Taxation of pensions, how is a retirement pension taxed?

Retirement pensions are entitled to a special tax regime. Those who decide to contribute to retirement in order to enjoy a supplementary pension, by subscribing to PERP, FCIP are entitled to lower taxes compared to working income. Contributing to retirement allows you to save and pay the same income tax as you would on earned income. The difference is that the retirement pension benefits from a lower generalised social contribution (CSG) and very little social security contributions.

Pension fund system: income tax

To calculate the taxation of retirement pensions, it should be noted that pensioners pay income tax at a rate similar to that of labour income. The tax calculation applied is 10%. This means that the total pensions are reduced by 10% before the tax calculation is assessed. The difference is that the maximum ceiling that the allowance can reach is lower than that of labour income. In 2017, the ceiling was €3552 instead of €12,305 applied to the entire tax household. The allowance may also not be less than €383 per person (allowance valid in 2017).
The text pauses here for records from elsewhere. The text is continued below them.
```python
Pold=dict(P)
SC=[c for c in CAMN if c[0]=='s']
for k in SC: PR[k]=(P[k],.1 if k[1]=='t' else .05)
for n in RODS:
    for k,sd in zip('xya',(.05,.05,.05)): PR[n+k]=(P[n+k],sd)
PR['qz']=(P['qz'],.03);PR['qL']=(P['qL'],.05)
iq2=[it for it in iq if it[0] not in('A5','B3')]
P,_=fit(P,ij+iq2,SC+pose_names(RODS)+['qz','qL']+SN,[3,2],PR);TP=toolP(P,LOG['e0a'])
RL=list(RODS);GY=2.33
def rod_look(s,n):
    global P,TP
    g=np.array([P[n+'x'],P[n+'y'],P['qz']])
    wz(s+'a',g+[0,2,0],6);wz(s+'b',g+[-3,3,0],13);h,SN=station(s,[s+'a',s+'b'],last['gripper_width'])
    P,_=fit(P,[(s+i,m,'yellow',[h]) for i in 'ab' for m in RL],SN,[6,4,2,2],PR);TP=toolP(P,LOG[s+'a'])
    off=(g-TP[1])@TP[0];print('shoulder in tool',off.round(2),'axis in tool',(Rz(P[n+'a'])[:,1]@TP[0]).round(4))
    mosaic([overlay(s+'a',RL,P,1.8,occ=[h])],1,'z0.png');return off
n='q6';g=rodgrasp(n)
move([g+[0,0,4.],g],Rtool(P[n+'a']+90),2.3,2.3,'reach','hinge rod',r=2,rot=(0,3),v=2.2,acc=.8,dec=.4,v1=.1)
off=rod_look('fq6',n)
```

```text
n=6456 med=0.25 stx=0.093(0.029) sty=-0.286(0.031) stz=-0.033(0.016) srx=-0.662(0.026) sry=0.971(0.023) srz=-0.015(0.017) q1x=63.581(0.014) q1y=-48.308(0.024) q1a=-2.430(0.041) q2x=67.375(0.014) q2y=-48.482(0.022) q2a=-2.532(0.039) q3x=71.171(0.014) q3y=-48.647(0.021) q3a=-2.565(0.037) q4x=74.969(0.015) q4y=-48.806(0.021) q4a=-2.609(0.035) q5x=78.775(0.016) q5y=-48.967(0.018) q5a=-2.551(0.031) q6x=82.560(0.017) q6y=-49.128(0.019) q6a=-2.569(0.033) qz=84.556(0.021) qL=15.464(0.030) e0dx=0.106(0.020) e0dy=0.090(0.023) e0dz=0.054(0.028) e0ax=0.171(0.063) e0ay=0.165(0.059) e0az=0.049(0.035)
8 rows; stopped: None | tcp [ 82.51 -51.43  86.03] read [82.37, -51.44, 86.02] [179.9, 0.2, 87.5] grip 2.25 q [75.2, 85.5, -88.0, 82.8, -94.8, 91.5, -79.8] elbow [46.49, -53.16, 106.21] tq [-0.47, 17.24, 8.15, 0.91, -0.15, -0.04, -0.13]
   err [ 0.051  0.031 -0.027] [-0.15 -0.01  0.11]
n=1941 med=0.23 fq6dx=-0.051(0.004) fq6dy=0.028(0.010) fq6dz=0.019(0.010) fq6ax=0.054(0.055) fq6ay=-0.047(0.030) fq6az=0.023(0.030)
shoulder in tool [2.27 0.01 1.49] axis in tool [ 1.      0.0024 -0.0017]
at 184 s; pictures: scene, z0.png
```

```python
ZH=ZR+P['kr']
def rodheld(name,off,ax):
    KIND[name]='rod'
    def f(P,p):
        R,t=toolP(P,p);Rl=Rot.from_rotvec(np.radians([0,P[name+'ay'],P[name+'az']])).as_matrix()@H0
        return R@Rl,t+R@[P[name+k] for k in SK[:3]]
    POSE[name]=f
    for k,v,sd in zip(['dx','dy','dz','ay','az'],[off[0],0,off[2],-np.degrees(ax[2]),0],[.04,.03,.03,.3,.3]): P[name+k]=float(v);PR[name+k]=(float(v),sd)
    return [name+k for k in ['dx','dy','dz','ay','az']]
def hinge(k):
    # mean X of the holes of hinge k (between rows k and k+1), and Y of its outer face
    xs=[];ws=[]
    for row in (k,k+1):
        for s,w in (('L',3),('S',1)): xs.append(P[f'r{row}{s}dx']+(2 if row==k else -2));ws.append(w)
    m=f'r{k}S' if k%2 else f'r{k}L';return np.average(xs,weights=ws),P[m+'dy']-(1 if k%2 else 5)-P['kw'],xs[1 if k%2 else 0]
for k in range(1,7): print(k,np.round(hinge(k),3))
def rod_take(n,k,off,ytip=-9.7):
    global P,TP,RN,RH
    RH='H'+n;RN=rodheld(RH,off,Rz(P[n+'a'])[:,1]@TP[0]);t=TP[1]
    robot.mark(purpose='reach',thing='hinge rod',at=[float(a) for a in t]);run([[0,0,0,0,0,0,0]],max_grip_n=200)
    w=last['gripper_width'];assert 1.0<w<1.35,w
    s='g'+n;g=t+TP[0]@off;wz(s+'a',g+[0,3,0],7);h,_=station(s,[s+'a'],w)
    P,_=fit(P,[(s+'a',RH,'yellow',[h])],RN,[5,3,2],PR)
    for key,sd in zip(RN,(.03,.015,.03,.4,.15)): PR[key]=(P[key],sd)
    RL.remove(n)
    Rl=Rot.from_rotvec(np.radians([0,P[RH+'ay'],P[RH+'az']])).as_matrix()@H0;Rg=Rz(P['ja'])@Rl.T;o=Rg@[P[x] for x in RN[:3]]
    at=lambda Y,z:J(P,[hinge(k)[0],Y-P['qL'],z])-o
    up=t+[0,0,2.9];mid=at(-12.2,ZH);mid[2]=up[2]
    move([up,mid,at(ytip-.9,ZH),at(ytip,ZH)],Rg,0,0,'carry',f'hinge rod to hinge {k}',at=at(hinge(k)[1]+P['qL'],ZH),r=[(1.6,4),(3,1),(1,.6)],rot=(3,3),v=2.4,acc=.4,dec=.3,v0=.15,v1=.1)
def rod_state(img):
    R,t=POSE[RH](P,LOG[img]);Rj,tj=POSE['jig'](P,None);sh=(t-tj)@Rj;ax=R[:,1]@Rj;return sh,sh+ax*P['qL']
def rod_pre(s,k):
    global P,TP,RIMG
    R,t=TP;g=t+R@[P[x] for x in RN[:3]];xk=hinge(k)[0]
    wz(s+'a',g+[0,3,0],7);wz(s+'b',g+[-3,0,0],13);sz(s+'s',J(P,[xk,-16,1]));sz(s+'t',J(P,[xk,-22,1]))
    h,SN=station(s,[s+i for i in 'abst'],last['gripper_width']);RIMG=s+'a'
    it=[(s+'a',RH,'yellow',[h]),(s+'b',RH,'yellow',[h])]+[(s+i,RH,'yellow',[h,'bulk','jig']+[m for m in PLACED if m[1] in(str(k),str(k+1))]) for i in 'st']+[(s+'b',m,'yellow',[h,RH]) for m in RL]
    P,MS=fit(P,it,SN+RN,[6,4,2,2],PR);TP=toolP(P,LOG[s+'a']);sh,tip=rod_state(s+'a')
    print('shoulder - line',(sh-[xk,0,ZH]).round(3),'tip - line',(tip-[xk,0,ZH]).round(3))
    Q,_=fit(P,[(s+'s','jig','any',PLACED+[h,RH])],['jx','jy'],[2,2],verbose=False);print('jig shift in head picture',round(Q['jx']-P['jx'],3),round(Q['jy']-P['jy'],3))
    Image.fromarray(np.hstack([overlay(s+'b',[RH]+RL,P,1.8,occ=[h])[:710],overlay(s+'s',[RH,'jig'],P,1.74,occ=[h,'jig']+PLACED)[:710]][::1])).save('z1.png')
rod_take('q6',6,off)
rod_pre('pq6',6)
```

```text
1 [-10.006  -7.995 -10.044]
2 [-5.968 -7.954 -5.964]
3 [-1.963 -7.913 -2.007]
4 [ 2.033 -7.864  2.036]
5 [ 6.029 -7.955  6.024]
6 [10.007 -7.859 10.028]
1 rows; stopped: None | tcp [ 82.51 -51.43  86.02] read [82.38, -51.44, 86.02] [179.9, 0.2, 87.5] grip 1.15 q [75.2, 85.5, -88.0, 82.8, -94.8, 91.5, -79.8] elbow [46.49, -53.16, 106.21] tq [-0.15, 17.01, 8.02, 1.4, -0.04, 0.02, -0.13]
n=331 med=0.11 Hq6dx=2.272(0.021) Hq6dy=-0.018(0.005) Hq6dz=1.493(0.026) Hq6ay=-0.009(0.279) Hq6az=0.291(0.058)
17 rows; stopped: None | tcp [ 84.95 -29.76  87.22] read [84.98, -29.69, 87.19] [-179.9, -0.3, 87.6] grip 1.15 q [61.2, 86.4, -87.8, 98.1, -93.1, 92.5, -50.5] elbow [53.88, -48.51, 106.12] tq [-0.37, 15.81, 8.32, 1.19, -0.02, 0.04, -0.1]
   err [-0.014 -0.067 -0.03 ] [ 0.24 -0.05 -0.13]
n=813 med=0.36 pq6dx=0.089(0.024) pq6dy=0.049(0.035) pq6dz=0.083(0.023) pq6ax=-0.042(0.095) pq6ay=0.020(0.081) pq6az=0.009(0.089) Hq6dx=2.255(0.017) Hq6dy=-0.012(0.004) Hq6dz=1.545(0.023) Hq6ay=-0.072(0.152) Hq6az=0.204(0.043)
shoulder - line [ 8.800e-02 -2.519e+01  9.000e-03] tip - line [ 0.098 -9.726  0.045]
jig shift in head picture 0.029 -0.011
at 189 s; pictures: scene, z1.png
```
Social security contributions imposed by a retirement pension

Several social security contributions apply to the retirement pension. The general social contribution of retirement pensions is 8.30%. Of this percentage, 5.90% is deducted from the total pensions that are subject to income tax. Retirement pensions are concerned by the payment of the Contribution to the Repayment of the Social Debt at the standard rate of 0.5%. The basis for this social levy is the gross amount of all personalised or reversionary pensions. As from 1 April 2013, pensioners will pay 0.3% of their pension under the Casa (Additional Solidarity Contribution for Autonomy).

SCIP principle and PERP

SCPIs represent a smart alternative for active or retired individuals to supplement income through capitalization. The average monthly amount of a basic pension for a full career is €1,037. To this price, it will be necessary to add the pensions paid to the Arrco and Agirc supplementary schemes. The Popular Retirement Savings Plan (PERP) is an individual and optional insurance contract. With this solution, the subscriber will be able to contribute for retirement. After making payments on his plan until retirement, he receives an accumulated capital converted into an annuity. The pensions will be paid to him until his death.